Gen AI writes code, forecasts weather, develops new materials

Researchers at Sandia National Laboratories aim to automatically generate code in Kokkos, a parallel programming language designed for use across many of the world’s largest supercomputers.

The specialised language, developed by researchers from several national labs, handles the nuances of running tasks across tens of thousands of processors.

Sandia is employing retrieval-augmented generation (RAG) to create and link a Kokkos database with AI models. As researchers experiment with different RAG approaches, initial tests show promising results.

Cloud-based services like NeMo Retriever are among the RAG options the scientists will evaluate.

Building copilots via model tuning and RAG is just a start. Researchers eventually aim to employ foundation models trained with scientific data from fields such as climate, biology and material science.

Researchers and companies in weather forecasting are embracing CorrDiff, a generative AI model that’s part of NVIDIA Earth-2, a set of services and software for weather and climate research.

CorrDiff can scale the 25km resolution of traditional atmosphere models down to 2 kilometers and expand by more than 100x the number of forecasts that can be combined to improve confidence in predictions.

“We plan to leverage such models in our global and regional AI forecasts for richer insights,” says Spire’s Tom Gowan.

Switzerland-based Meteomatics recently announced it also plans to use NVIDIA’s generative AI platform for its weather forecasting business.

At Argonne National Laboratory, scientists are using the technology to generate gene sequences that help them better understand the virus behind COVID-19. Their models, called GenSLMs, spawned simulations that closely resemble real-world variants of SARS-CoV-2.

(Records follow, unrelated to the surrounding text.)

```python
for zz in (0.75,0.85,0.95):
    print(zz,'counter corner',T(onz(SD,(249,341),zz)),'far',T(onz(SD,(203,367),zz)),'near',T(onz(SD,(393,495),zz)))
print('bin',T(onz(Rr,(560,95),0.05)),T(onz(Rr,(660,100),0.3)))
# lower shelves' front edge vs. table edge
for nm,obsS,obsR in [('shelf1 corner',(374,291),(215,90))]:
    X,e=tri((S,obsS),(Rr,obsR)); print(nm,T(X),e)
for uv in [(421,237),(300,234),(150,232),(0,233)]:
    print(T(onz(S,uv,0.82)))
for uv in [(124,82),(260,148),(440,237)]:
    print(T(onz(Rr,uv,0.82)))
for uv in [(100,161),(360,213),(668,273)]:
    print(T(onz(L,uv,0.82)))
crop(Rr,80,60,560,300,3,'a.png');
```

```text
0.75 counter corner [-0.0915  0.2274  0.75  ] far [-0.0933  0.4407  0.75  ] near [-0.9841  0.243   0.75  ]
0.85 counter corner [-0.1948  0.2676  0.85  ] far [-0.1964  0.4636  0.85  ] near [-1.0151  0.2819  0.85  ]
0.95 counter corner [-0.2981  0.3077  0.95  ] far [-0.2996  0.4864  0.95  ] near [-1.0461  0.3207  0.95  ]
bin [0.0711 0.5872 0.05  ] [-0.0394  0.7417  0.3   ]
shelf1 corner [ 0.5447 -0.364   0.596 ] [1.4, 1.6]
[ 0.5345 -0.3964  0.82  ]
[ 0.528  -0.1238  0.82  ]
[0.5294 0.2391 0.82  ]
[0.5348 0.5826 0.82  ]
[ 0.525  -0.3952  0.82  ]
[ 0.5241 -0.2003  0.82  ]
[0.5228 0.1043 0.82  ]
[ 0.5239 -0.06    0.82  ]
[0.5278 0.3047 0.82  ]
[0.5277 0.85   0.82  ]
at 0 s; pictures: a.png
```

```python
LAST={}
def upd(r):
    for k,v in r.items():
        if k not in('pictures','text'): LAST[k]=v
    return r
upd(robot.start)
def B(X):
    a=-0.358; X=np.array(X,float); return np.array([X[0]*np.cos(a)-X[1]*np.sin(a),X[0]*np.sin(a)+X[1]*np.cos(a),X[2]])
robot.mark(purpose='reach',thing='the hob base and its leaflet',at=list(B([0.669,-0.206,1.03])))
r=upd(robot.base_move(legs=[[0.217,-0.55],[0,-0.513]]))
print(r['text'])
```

“Understanding how different parts of the genome are co-evolving gives us clues about how the virus may develop new vulnerabilities or new forms of resistance,” says researcher Arvind Ramanathan.

GenSLMs were trained on more than 110 million genome sequences with NVIDIA A100 Tensor Core GPU-powered supercomputers, including Argonne’s Polaris system, the U.S. Department of Energy’s Perlmutter and NVIDIA’s Selene.

Microsoft Research’s MatterGen model generates novel, stable materials that exhibit desired properties. The approach enables specifying chemical, magnetic, electronic, mechanical and other desired properties.

“We believe MatterGen is an important step forward in AI for materials design,” the Microsoft Research team wrote of the model they trained on Azure AI infrastructure with NVIDIA A100 GPUs.